To know is to know?

Understanding the meaning of a word is especially important, because it is thanks to this information that you can include it in context. Often people use expressions, the meaning of which they themselves do not know due to the fact that these words are uncommon (outdated or neologisms). Is knowledge an antiquity or something new?

Where does this word come from?

In modern speech, this expression can be heard infrequently. Few people use such an outdated form. The etymology of the word originates in the Proto-Slavic language. The traditional form is * vedti, from which later new changed forms were formed in Old Russian, Old Slavic, Russian, Ukrainian and other languages. The value remained unchanged.

What does the Vedas mean?

Accordingly, to know is an obsolete word. As the main one, it was used in antiquity; now it is very rare to meet it verbally or in writing.
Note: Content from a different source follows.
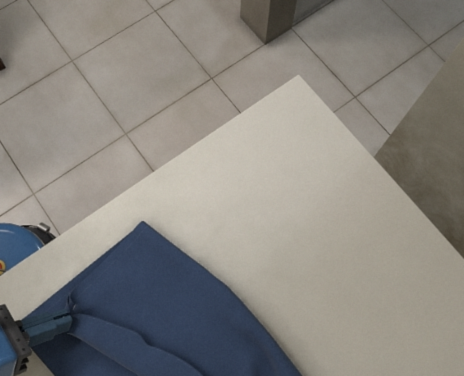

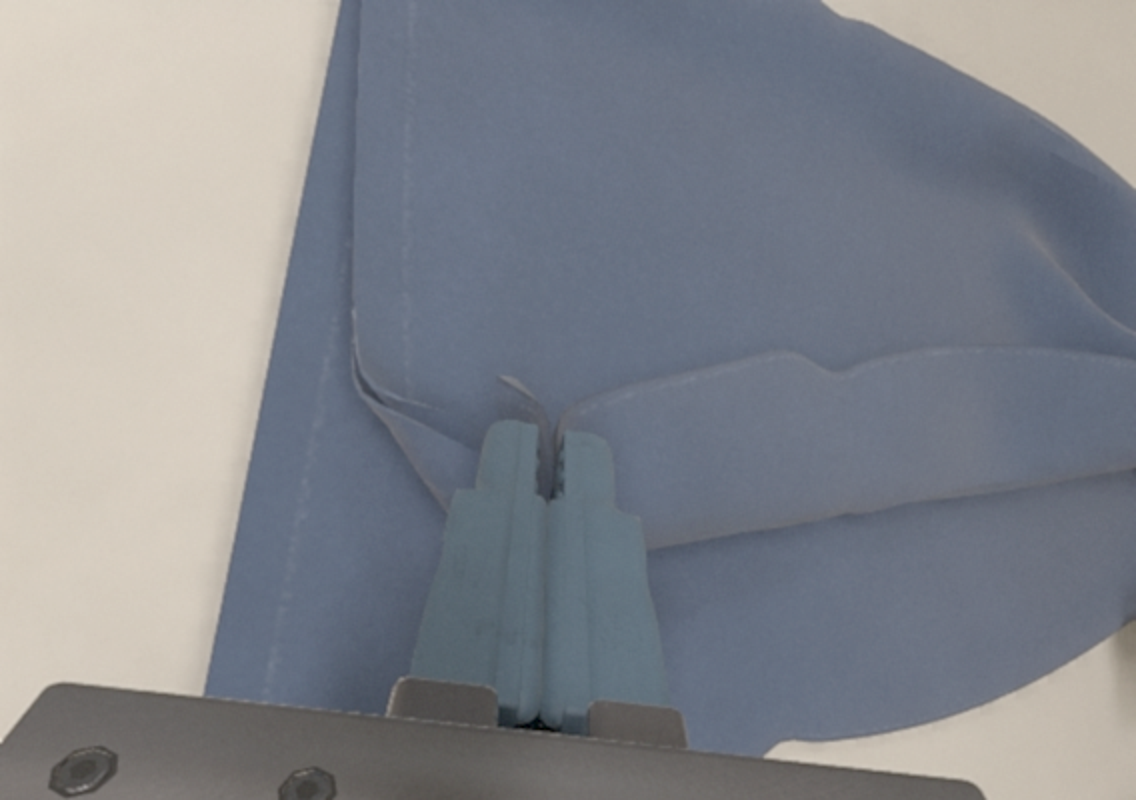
For example, etymologically, a “bride” is defined as “not knowing,” but “witch” is “knowing”. Many words with “ve” mean to know or not to know something.

Value

You can determine the meaning with the help of a dictionary, which also gives other necessary information, which you should familiarize yourself with for a more complete understanding of the features of the word.

Know and Know

To know is a verb of an imperfect form with the property of transitiveness, but in the sense of command or control it passes into the category of intransitive verbs. The main definition for knowing is to know, to have the necessary information or information (typical for book and colloquial speech). When used with negation, “not” means - not to represent, not to realize, not to understand. For obsolete use and traditional poetic speech, the characteristic value is to feel, experience, feel. Basically, the meaning depends on the context, you should pay attention to the situation in which the word is used.

Use

Since knowledge is an uncommon word, you can meet it very rarely, and the main source is literature. Authors use “know” in their works to give the text a special atmosphere of antiquity or poetry, but such cases of use have their own framework. You can also recall some proverbs and sayings:

  • What he knew, he told you.
  • I don’t know, I don’t know.
  • Oh, if only to know, if only to know.

Such expressions are also characteristic of colloquial speech, but they are extremely rare due to the fact that modern people have lost the need to use the word “know”, because they can replace it with another, for example, to know.